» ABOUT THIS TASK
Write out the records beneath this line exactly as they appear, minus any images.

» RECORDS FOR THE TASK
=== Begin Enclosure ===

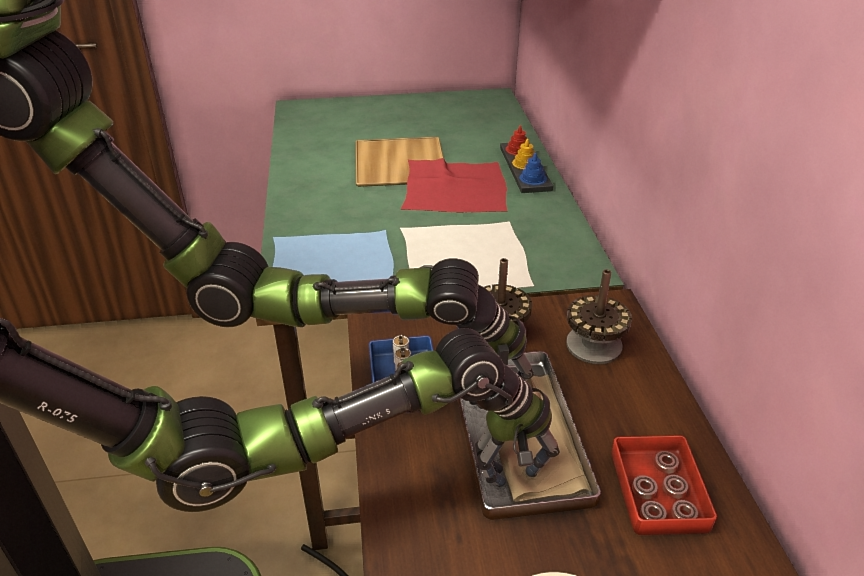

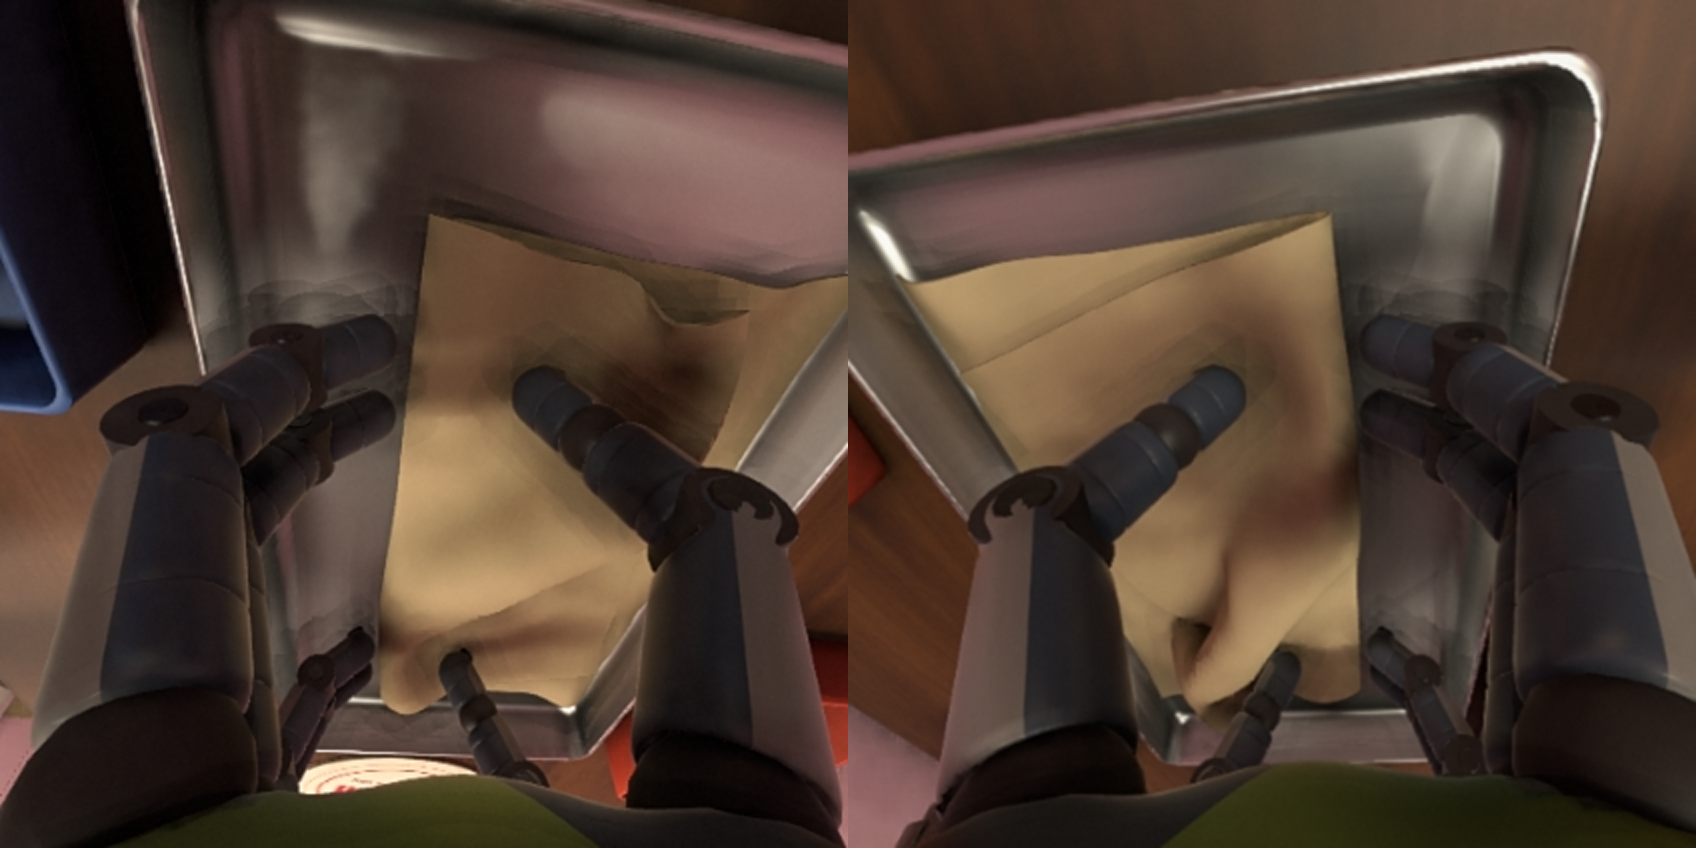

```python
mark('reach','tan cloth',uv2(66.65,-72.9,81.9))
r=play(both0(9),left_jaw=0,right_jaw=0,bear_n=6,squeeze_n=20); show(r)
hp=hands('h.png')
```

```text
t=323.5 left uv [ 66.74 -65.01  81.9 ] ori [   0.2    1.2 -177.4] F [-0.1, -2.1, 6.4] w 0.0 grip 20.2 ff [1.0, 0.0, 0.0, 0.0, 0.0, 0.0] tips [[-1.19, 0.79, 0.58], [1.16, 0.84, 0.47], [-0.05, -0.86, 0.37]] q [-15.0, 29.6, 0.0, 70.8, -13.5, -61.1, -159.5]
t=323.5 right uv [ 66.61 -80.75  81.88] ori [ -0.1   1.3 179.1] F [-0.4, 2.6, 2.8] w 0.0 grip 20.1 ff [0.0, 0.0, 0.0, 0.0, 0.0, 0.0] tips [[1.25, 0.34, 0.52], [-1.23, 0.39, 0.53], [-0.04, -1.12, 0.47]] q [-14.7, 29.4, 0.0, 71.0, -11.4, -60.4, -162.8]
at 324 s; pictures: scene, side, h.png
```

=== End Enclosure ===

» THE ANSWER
```python
mark('reach','tan cloth',uv2(66.65,-72.9,81.9))
r=play(both0(9),left_jaw=0,right_jaw=0,bear_n=6,squeeze_n=20); show(r)
hp=hands('h.png')
```

```text
t=323.5 left uv [ 66.74 -65.01  81.9 ] ori [   0.2    1.2 -177.4] F [-0.1, -2.1, 6.4] w 0.0 grip 20.2 ff [1.0, 0.0, 0.0, 0.0, 0.0, 0.0] tips [[-1.19, 0.79, 0.58], [1.16, 0.84, 0.47], [-0.05, -0.86, 0.37]] q [-15.0, 29.6, 0.0, 70.8, -13.5, -61.1, -159.5]
t=323.5 right uv [ 66.61 -80.75  81.88] ori [ -0.1   1.3 179.1] F [-0.4, 2.6, 2.8] w 0.0 grip 20.1 ff [0.0, 0.0, 0.0, 0.0, 0.0, 0.0] tips [[1.25, 0.34, 0.52], [-1.23, 0.39, 0.53], [-0.04, -1.12, 0.47]] q [-14.7, 29.4, 0.0, 71.0, -11.4, -60.4, -162.8]
at 324 s; pictures: scene, side, h.png
```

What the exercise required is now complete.